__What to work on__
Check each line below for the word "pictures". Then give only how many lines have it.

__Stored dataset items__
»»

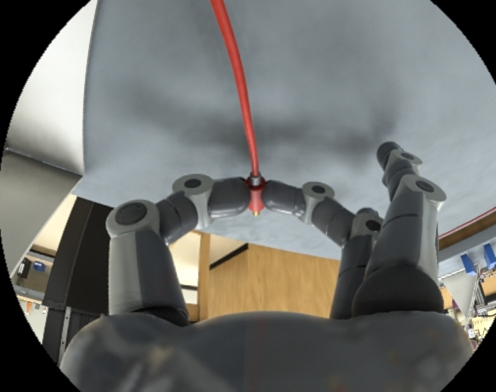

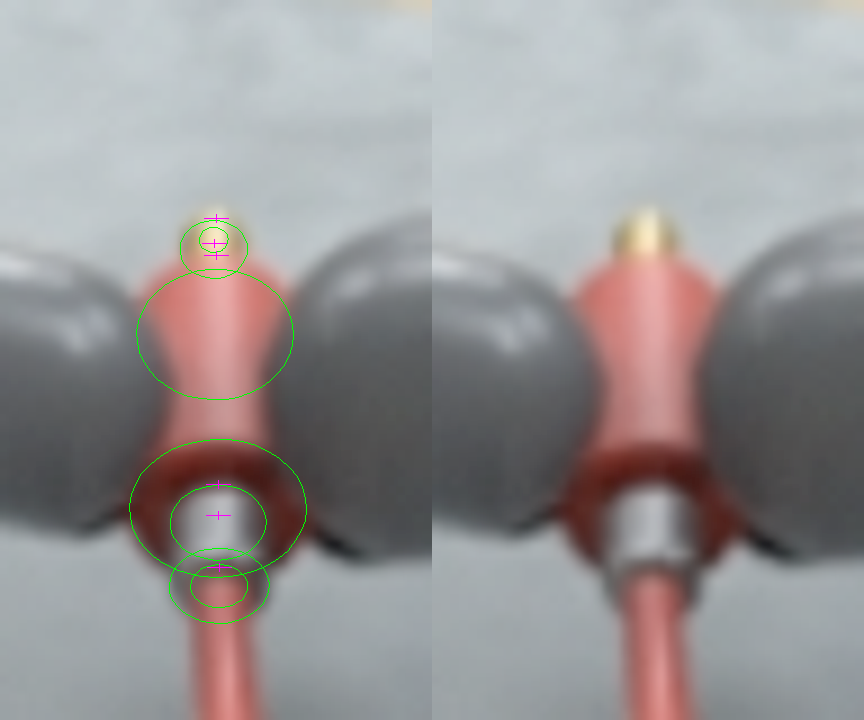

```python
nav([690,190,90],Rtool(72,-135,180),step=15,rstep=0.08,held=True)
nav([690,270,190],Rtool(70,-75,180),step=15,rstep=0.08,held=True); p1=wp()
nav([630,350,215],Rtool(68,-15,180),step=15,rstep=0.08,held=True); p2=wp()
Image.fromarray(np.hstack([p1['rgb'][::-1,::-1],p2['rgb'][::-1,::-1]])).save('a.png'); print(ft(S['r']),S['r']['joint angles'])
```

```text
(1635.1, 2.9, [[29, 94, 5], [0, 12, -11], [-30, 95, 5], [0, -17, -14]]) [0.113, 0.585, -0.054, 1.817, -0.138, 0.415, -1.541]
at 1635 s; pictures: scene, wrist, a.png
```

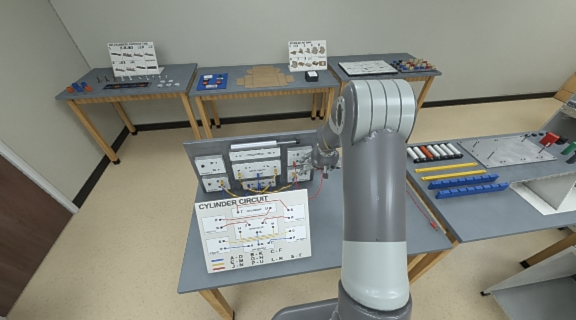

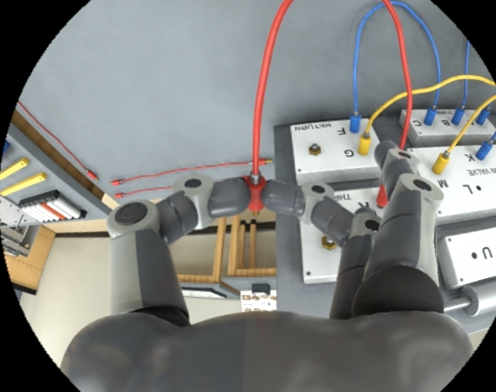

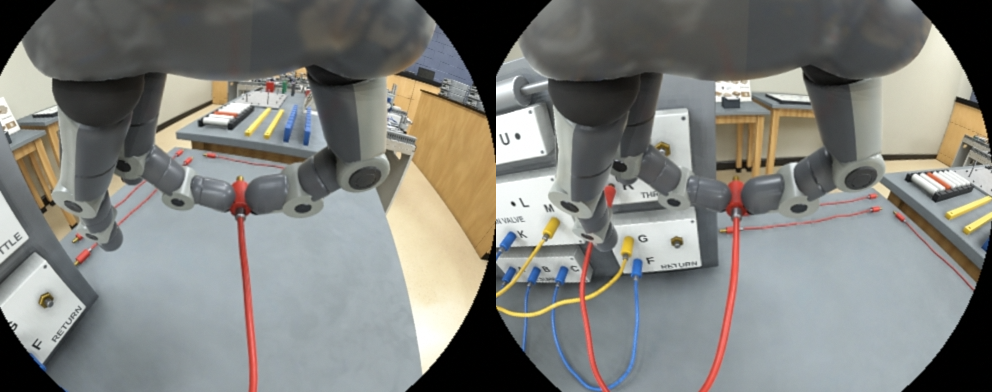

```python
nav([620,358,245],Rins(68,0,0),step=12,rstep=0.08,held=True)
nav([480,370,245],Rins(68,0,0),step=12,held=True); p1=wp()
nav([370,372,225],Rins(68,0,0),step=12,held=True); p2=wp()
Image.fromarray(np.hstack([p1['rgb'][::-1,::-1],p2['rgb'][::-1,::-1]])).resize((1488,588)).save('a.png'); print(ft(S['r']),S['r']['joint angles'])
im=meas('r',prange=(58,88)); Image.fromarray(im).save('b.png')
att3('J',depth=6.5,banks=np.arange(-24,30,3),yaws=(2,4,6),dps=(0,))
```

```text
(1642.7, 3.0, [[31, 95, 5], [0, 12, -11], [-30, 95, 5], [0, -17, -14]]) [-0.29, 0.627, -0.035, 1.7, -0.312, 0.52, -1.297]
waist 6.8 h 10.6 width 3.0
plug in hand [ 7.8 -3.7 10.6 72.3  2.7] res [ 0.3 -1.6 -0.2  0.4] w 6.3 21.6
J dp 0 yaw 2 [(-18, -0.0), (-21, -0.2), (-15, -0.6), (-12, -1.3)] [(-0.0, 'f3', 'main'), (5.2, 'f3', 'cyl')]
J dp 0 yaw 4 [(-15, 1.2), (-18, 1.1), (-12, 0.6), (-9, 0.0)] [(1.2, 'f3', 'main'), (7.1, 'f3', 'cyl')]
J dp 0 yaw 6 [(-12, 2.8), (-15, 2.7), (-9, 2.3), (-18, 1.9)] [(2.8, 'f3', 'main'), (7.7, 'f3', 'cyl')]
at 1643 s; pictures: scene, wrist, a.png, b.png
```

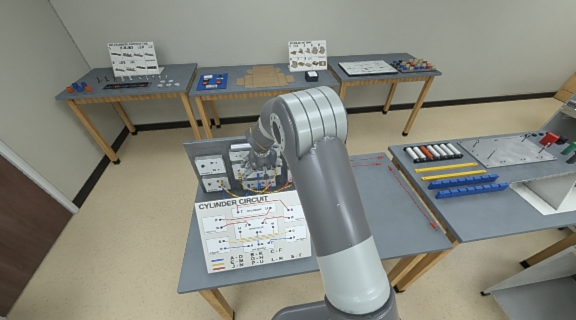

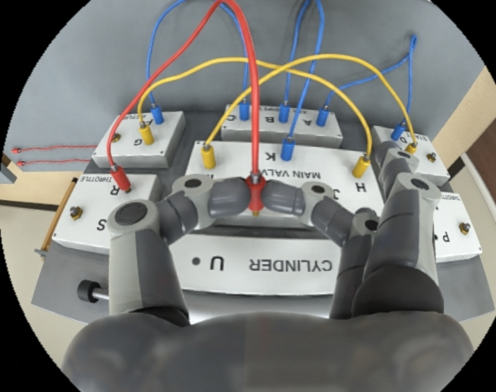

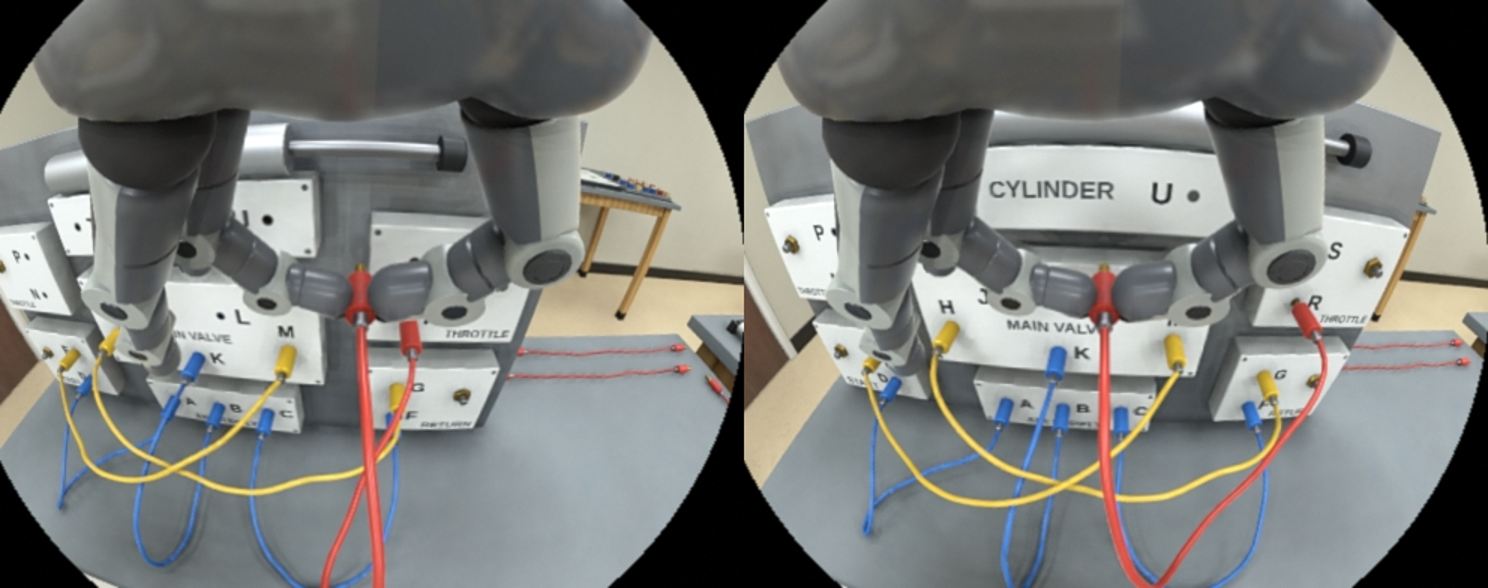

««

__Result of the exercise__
2